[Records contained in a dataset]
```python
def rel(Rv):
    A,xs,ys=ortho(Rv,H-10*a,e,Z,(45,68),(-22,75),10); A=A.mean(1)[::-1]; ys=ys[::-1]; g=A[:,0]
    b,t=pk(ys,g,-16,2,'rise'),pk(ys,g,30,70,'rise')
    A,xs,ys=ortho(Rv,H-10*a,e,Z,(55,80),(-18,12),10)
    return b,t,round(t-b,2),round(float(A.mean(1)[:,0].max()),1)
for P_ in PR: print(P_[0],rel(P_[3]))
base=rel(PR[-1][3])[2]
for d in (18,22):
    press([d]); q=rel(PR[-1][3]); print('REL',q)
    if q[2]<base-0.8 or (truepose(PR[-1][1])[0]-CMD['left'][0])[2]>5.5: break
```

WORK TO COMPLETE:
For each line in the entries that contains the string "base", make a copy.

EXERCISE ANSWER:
base=rel(PR[-1][3])[2]
    if q[2]<base-0.8 or (truepose(PR[-1][1])[0]-CMD['left'][0])[2]>5.5: break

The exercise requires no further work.